Neo-Glykoproteine

  Neo-Glykoprotein L. & F. Biomaterialien

Zur multivalenten Präsentation von Glykanen werden gewöhnliche, nicht-glykosylierte Serumproteine (z.B. bovines Serumalbumin, BSA) als Plattform benutzt. In einem 2-stufigen Prozess werden die funktionellen Gruppen der Aminosäurenseitenketten (zum Beispiel NH2-) gezielt mit zuvor synthetisierten Glykanen kovalent verbunden. Die Konjugation erfolgt unter milden Bedingungen, d.h. in wässrigem Milieu und bei Raumtemperatur, ohne die Protein- oder Glykanstruktur zu beeinträchtigen. Die Analyse der künstlich glykosylierten Proteine, sog. Neo-Glykoproteine, erfolgt durch einen eigens entwickelten biochemischen Assay (TNBS Assay) oder durch Gelelektrophorese (S. Böcker et al. (2015)).
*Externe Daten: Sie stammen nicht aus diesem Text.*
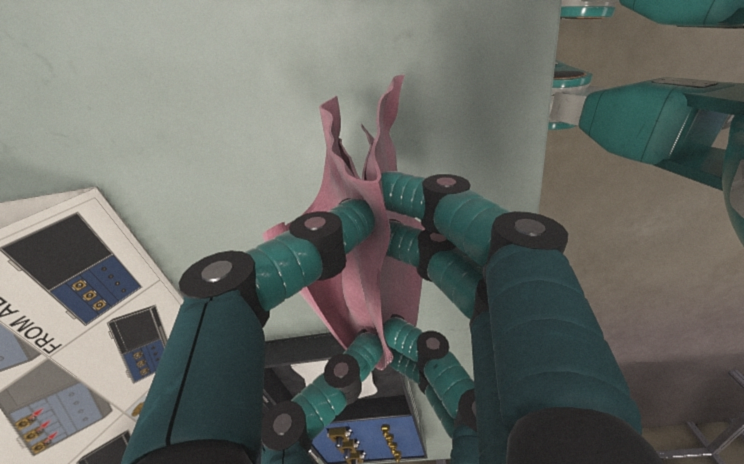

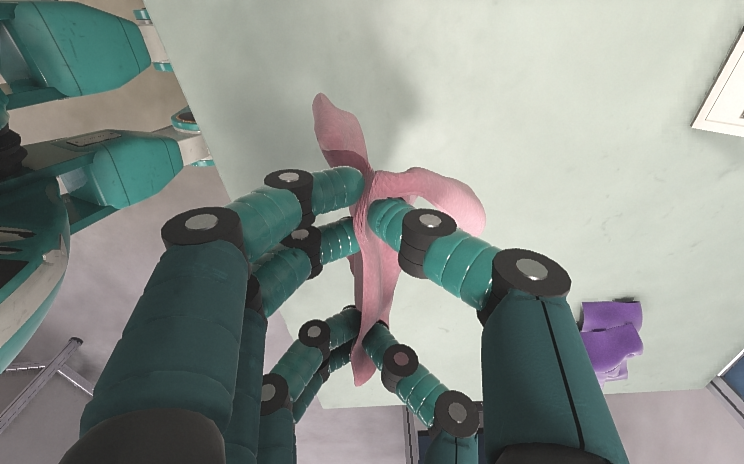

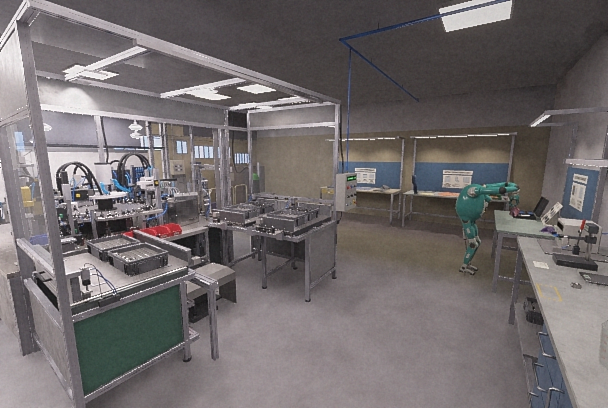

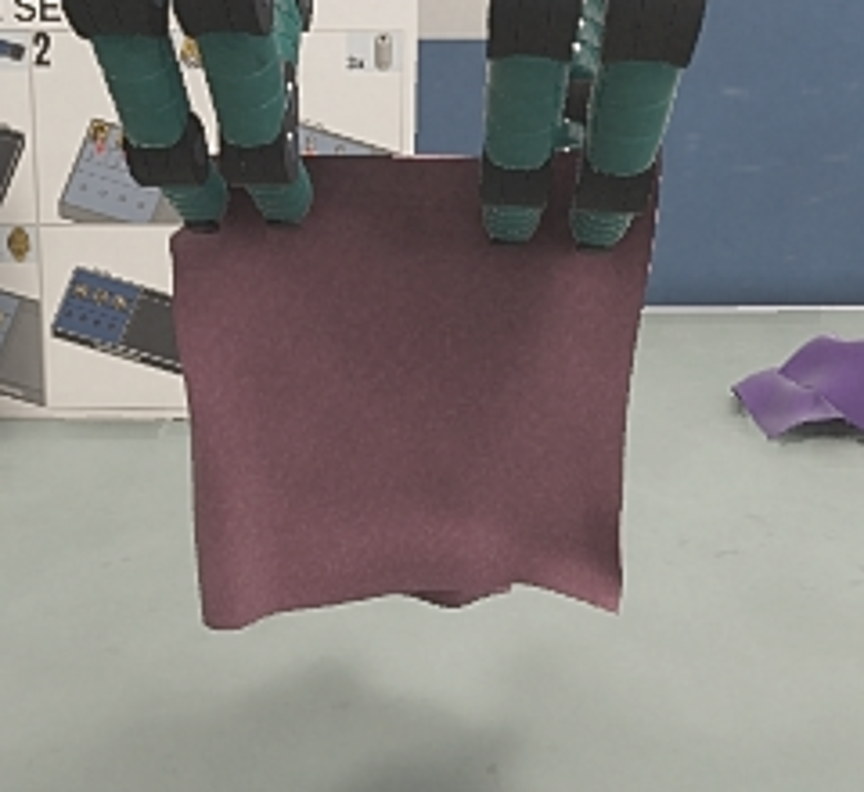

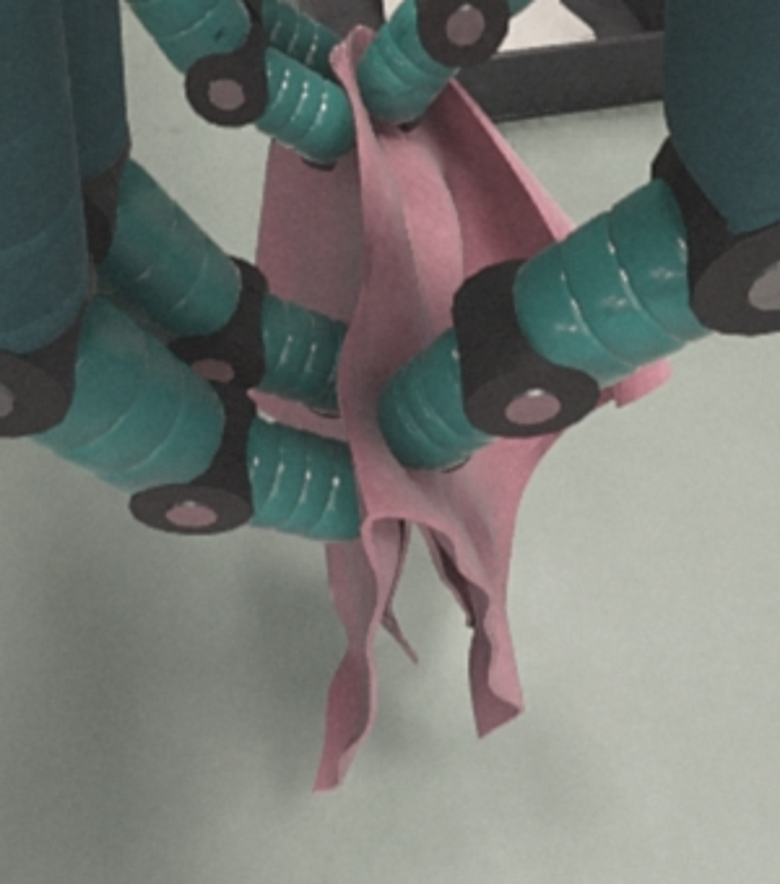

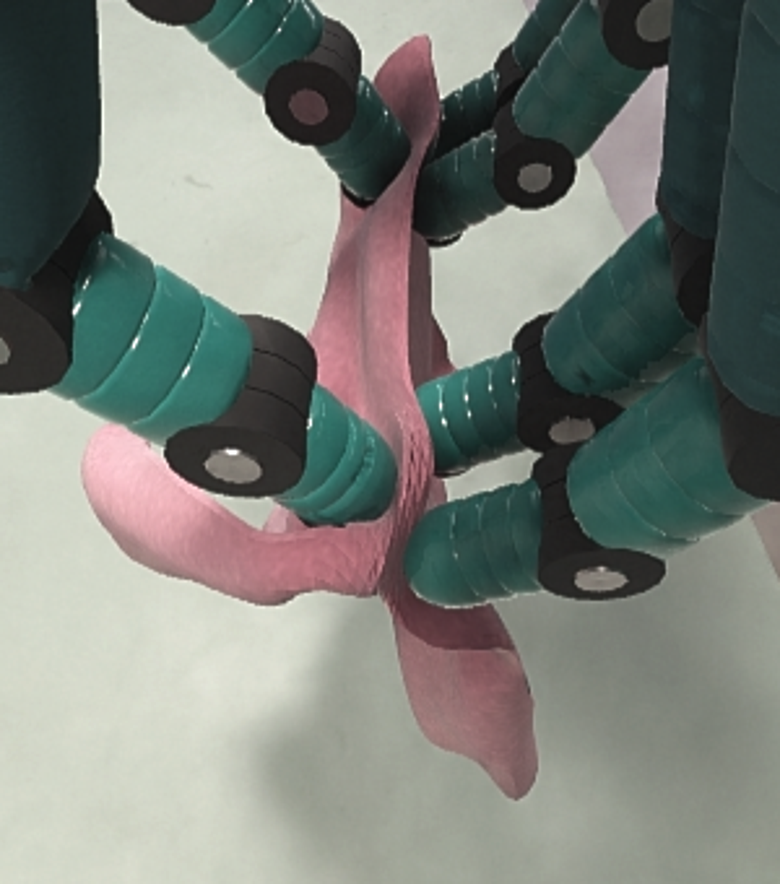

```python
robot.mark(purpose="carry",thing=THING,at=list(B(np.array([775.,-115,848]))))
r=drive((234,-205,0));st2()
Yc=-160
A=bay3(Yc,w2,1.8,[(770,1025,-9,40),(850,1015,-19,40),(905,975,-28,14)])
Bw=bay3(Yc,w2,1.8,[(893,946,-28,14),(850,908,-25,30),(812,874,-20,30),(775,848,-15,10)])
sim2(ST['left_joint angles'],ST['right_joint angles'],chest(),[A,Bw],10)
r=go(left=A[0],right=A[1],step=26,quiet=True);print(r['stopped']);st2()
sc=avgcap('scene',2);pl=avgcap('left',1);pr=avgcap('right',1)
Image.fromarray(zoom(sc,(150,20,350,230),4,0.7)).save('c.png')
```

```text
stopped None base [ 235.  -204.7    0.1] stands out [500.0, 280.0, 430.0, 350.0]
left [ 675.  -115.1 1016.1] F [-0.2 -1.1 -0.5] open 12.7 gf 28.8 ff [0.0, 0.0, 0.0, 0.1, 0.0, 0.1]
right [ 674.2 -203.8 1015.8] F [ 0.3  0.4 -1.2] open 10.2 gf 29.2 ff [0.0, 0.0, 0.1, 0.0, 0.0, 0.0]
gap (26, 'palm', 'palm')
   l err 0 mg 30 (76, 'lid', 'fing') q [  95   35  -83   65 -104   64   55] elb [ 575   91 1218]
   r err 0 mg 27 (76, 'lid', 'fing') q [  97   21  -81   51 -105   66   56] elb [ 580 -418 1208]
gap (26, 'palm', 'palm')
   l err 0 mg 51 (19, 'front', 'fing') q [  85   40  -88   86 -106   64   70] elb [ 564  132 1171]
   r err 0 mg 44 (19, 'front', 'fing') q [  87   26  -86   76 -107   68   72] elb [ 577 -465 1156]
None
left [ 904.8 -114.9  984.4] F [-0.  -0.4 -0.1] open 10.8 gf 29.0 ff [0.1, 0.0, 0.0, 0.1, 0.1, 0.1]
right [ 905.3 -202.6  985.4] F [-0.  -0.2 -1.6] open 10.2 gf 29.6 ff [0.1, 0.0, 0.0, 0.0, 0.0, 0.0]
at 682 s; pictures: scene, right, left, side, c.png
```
Die Art und Anzahl der konjugierten Glykaneinheiten pro Proteinmolekül (Modifikationsdichte) sind steuerbar, wodurch die Interaktionsstärke für bestimmte Lektine eingestellt werden kann. Neo-Glykoproteine werden von Galektinen und bakterielle Toxinen erkannt, während die Bindungsstärke gegenüber monovalenten Liganden durch Multivalenzeffekte um ein Vielfaches höher liegt.